The National Center for Atmospheric Research (NCAR) Mesoscale and Microscale Meteorology Division Data Assimilation Group (MMM/DA) has been collaborating with the United States Air Force Weather Agency (AFWA) and the National Oceanic and Atmospheric Administration (NOAA) National Center for Environment Prediction (NCEP) to develop a regional hybrid version of NCEP's Gridpoint Statistical Interpolation (GSI) data assimilation system. NCEP in collaboration with the University of Oklahoma developed a GSI global hybrid assimilation system. MMM/DA modified that global system for regional application using the Advanced Research Weather Research and Forecast modeling system (WRF ARW). This paper presents results from that work.
II. OVERVIEW OF THE GSI REGIONAL HYBRID SYSTEM
The GSI Regional Hybrid follows the scheme proposed by Hamill and Snyder (2000) as implemented by Wang et al. (2008). In summary, given an initial analysis, a perturbation generation strategy such as perturbed observations, singular vectors, or an ETKF is used to generate an ensemble of initial analyses. That ensemble is used to generate an ensemble of initial forecasts, which are used to begin the assimilation cycling experiment. Cycling proceeds as follows: (i) compute the ensemble mean and variance for the ensemble of forecasts, (ii) apply the GSI Regional Hybrid to update the ensemble mean analyses, (iii) use a modified version of the ETKF described by Wang et al., (2007) to update the ensemble perturbations, (iv) combine the updated mean and perturbations to obtain an ensemble of updated analyses/initial conditions, (v) update the boundary conditions, (vi) generate an ensemble of forecasts to begin the next cycle, and (vii) repeat steps (i) through (vii) for the duration of the cycling experiment.
III. SINGLE OBSERVATIONS EXPERIMENTS
In this section, we present results from single observation experiments with the GSI Regional Hybrid using WRF ARW. The domain of interest is the western Pacific during the passage of Typhoon Morakot (August 2, 2009 to August 11, 2009). We examine the sensitivity of single observations results to variations in: (i) the weighting between the variational and ensemble components of the background error, (ii) the magnitude of the hybrid horizontal localization length scale, (iii) the magnitude of the hybrid vertical localization length scale, and (iv) the number of ensemble members. We present results for a single temperature observation (Case 1) and a single wind observation (Case 2) placed near Typhoon Morakot on August 6, 2009. Our results show that the single observation increments respond properly to variations in the aforementioned parameters.

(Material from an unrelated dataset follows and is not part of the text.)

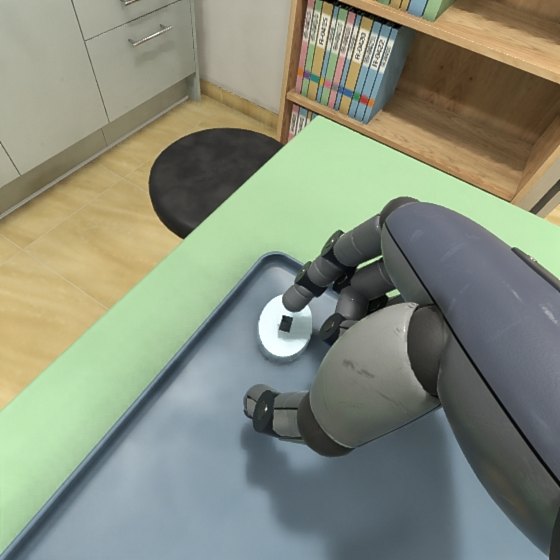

IV. COMPARISON OF THE GSI ENSEMBLE HYBRID/ETKF, GSI ENSEMBLE NON-HYBRID/ETKF AND GSI SYSTEMS
In this section, we present results from cycling experiments comparing results from GSI Ensemble Hybrid/ETKF, GSI Ensemble Non-Hybrid/ETKF, and GSI Non-Hybrid Non-Ensemble. The domain of interest is the western Atlantic during the passage of Hurricane Dean (August 15, 2007 to August 19, 2007). We present graphics comparing: (i) the horizontal and vertical characteristics of the analysis increments from the different systems, (ii) temporal characteristics of diagnostic parameters such as the ensemble spread, the ETKF inflation factor, and the convergence statistics, and (iii) verification scores. Our preliminary results suggest that hybrid increments display greater flow dependence than the non-hybrid and non-ensemble systems.
V. REFERENCES
Hamill, T. M., and C. Snyder, 2000: A hybrid ensemble Kalman filter-3D variational analysis scheme. Mon. Wea. Rev., 128, 2905-2919.
Wang, X. and C. H. Bishop, 2003: A comparison of breeding and ensemble transform Kalman filter ensemble forecast schemes. J. Atmos. Sci., 60, 1140-1158.

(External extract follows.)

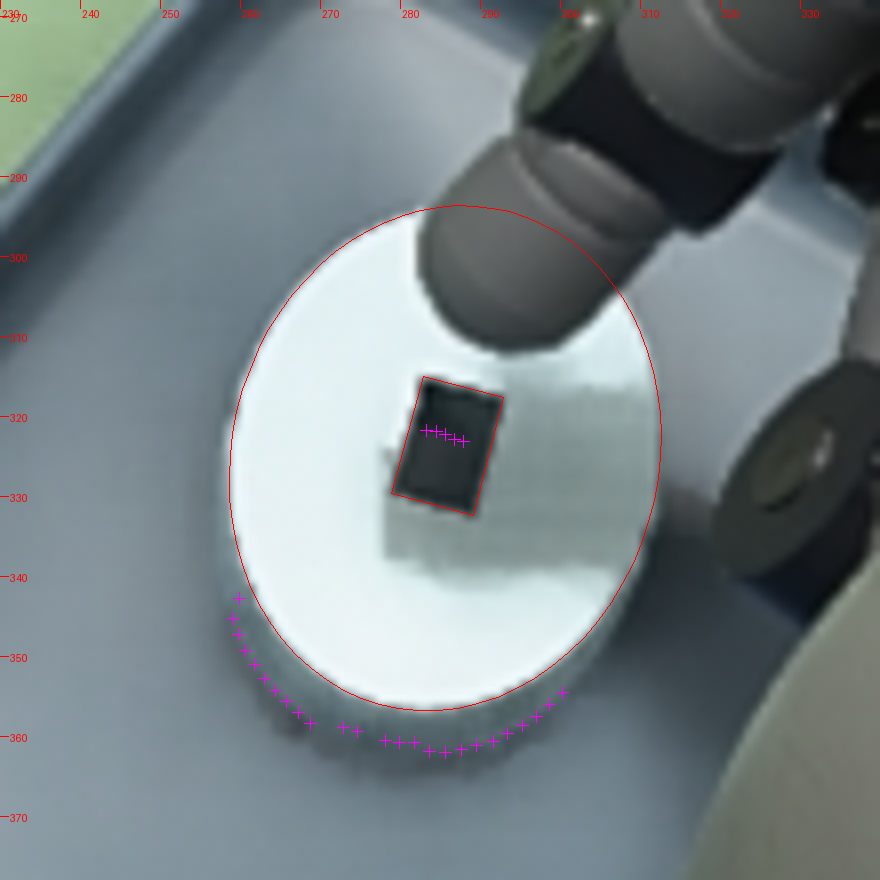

Wang, X., T. M. Hamill J. S. Whitaker, and C. H. Bishop, 2007: A comparison of hybrid ensemble transform Kalman filter-OI and ensemble square-root filter analysis schemes. Mon. Wea. Rev., 135, 1055-1076.
Wang, X., D. M. Barker, C. Snyder, and T. M. Hamill, 2008: A hybrid ETKF-3DVAR data assimilation scheme for the WRF model. Part I: Observing system simulation experiment. Mon. Wea. Rev., 136, 5116-5131.